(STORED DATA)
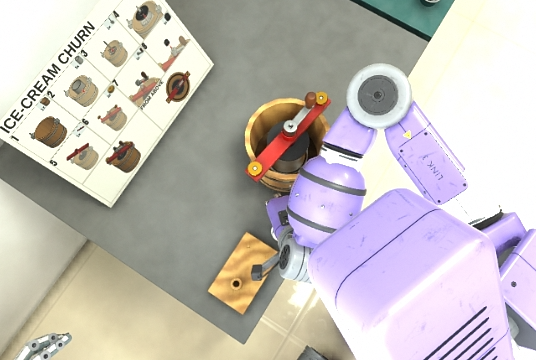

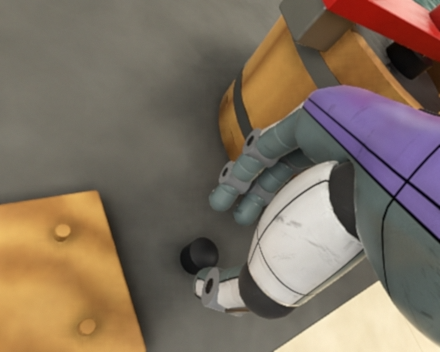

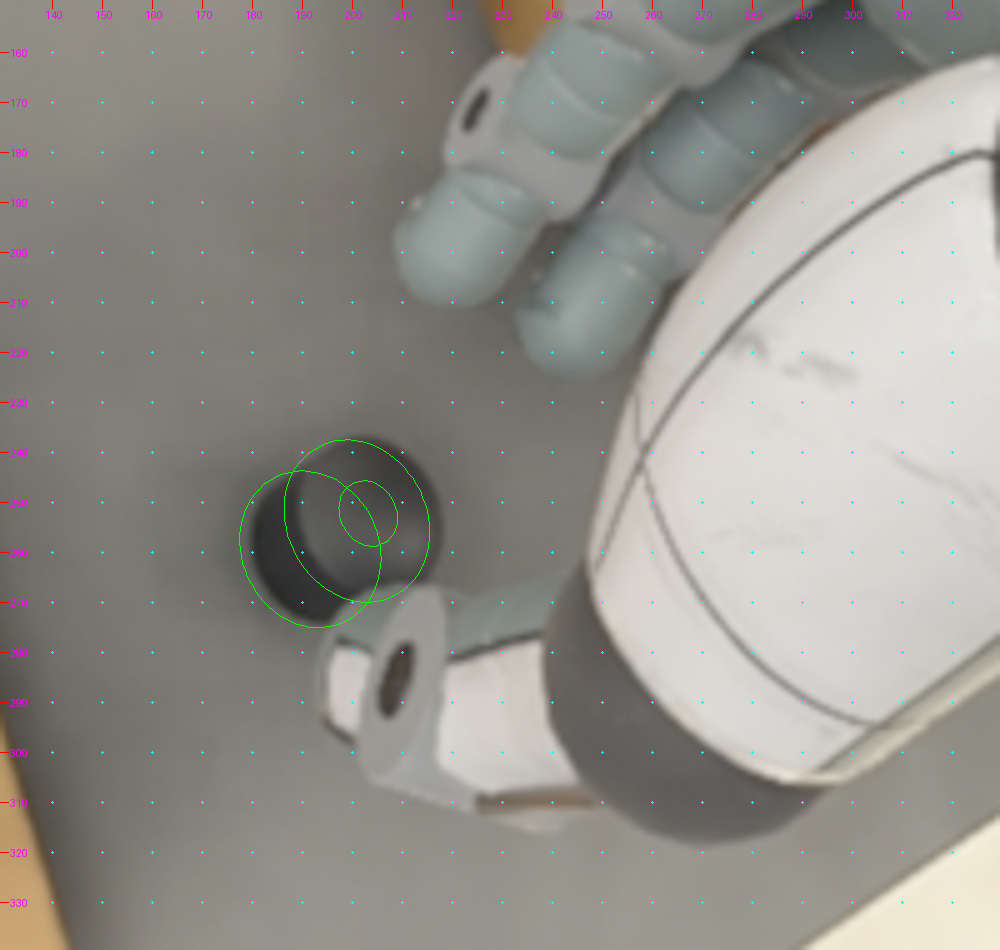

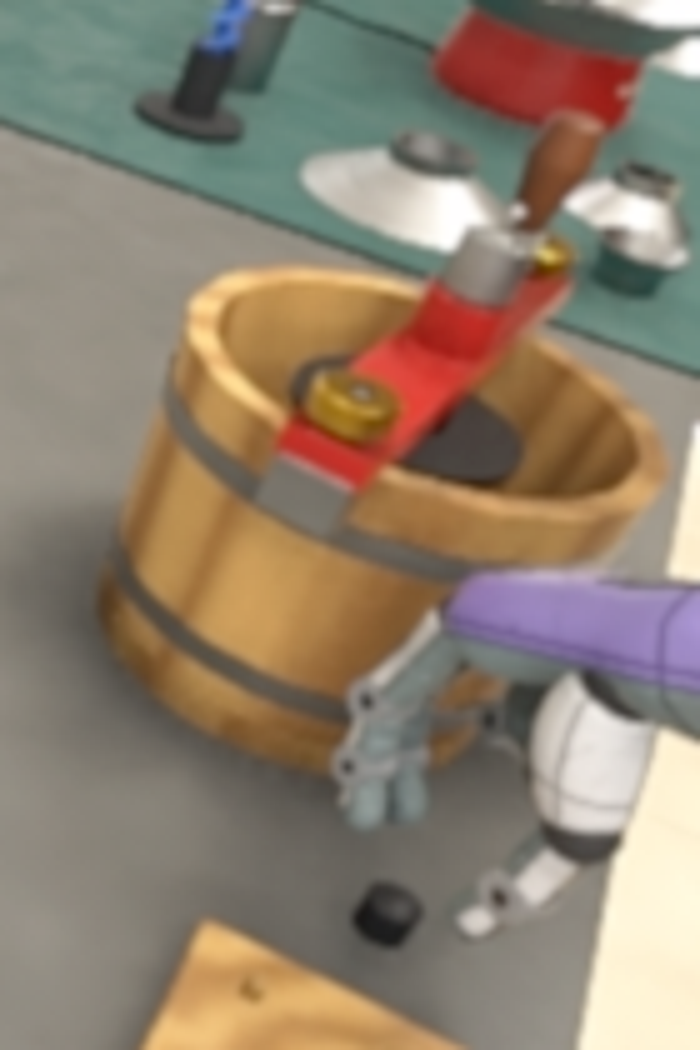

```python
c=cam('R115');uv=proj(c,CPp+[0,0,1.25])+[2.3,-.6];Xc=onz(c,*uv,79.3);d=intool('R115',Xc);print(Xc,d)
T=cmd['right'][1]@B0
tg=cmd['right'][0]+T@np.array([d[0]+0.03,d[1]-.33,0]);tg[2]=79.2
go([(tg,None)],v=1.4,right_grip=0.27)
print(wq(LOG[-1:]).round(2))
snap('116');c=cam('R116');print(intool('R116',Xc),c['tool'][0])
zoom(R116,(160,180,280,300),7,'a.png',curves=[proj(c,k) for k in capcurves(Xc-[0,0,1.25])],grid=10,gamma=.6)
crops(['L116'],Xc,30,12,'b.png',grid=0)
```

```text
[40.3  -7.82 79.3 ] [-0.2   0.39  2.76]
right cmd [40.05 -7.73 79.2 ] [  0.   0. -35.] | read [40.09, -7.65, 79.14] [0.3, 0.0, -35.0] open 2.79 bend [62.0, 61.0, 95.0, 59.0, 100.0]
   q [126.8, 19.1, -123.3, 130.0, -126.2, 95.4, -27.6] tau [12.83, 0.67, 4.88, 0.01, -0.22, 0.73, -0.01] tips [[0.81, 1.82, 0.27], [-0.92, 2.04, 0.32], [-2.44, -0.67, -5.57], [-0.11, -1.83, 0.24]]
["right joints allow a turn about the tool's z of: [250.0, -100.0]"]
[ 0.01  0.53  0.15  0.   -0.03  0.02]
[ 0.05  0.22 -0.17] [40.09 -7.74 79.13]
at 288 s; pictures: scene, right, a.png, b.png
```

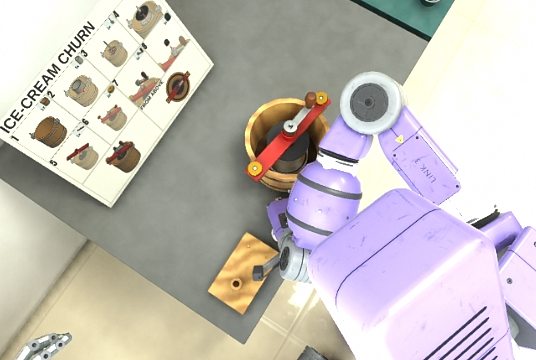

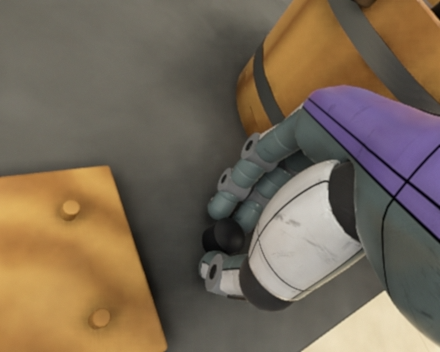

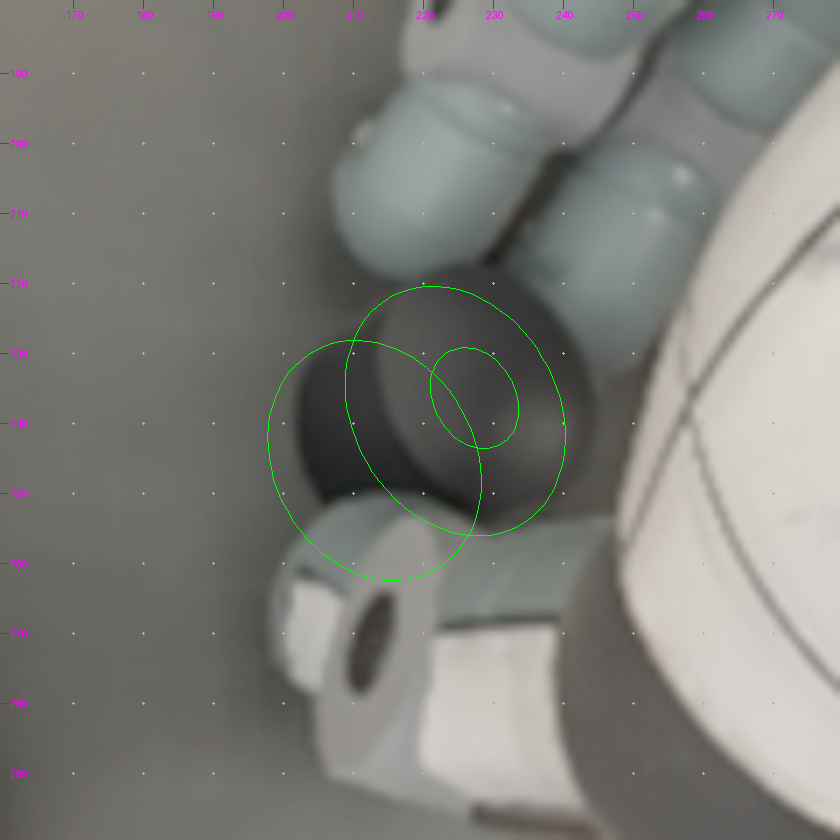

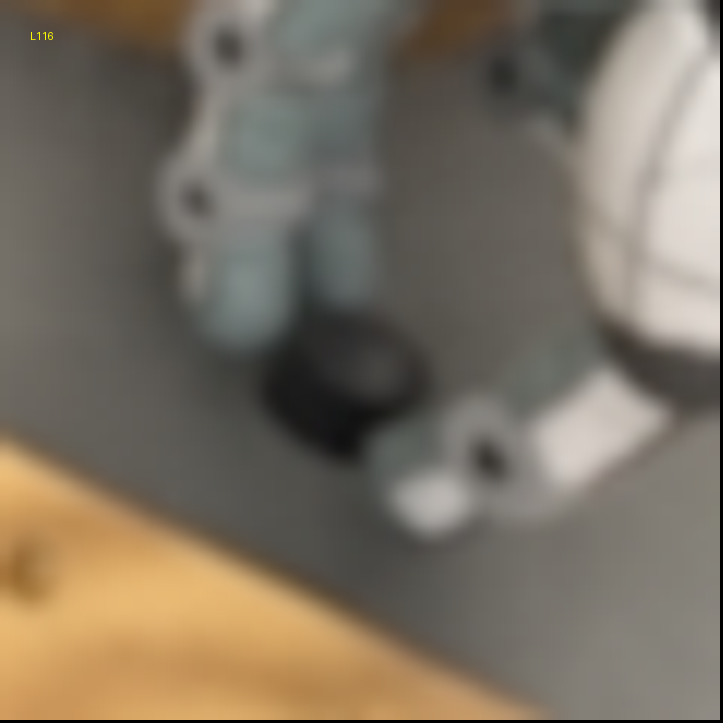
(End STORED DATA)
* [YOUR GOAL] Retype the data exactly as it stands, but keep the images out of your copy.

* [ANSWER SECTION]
```python
c=cam('R115');uv=proj(c,CPp+[0,0,1.25])+[2.3,-.6];Xc=onz(c,*uv,79.3);d=intool('R115',Xc);print(Xc,d)
T=cmd['right'][1]@B0
tg=cmd['right'][0]+T@np.array([d[0]+0.03,d[1]-.33,0]);tg[2]=79.2
go([(tg,None)],v=1.4,right_grip=0.27)
print(wq(LOG[-1:]).round(2))
snap('116');c=cam('R116');print(intool('R116',Xc),c['tool'][0])
zoom(R116,(160,180,280,300),7,'a.png',curves=[proj(c,k) for k in capcurves(Xc-[0,0,1.25])],grid=10,gamma=.6)
crops(['L116'],Xc,30,12,'b.png',grid=0)
```

```text
[40.3  -7.82 79.3 ] [-0.2   0.39  2.76]
right cmd [40.05 -7.73 79.2 ] [  0.   0. -35.] | read [40.09, -7.65, 79.14] [0.3, 0.0, -35.0] open 2.79 bend [62.0, 61.0, 95.0, 59.0, 100.0]
   q [126.8, 19.1, -123.3, 130.0, -126.2, 95.4, -27.6] tau [12.83, 0.67, 4.88, 0.01, -0.22, 0.73, -0.01] tips [[0.81, 1.82, 0.27], [-0.92, 2.04, 0.32], [-2.44, -0.67, -5.57], [-0.11, -1.83, 0.24]]
["right joints allow a turn about the tool's z of: [250.0, -100.0]"]
[ 0.01  0.53  0.15  0.   -0.03  0.02]
[ 0.05  0.22 -0.17] [40.09 -7.74 79.13]
at 288 s; pictures: scene, right, a.png, b.png
```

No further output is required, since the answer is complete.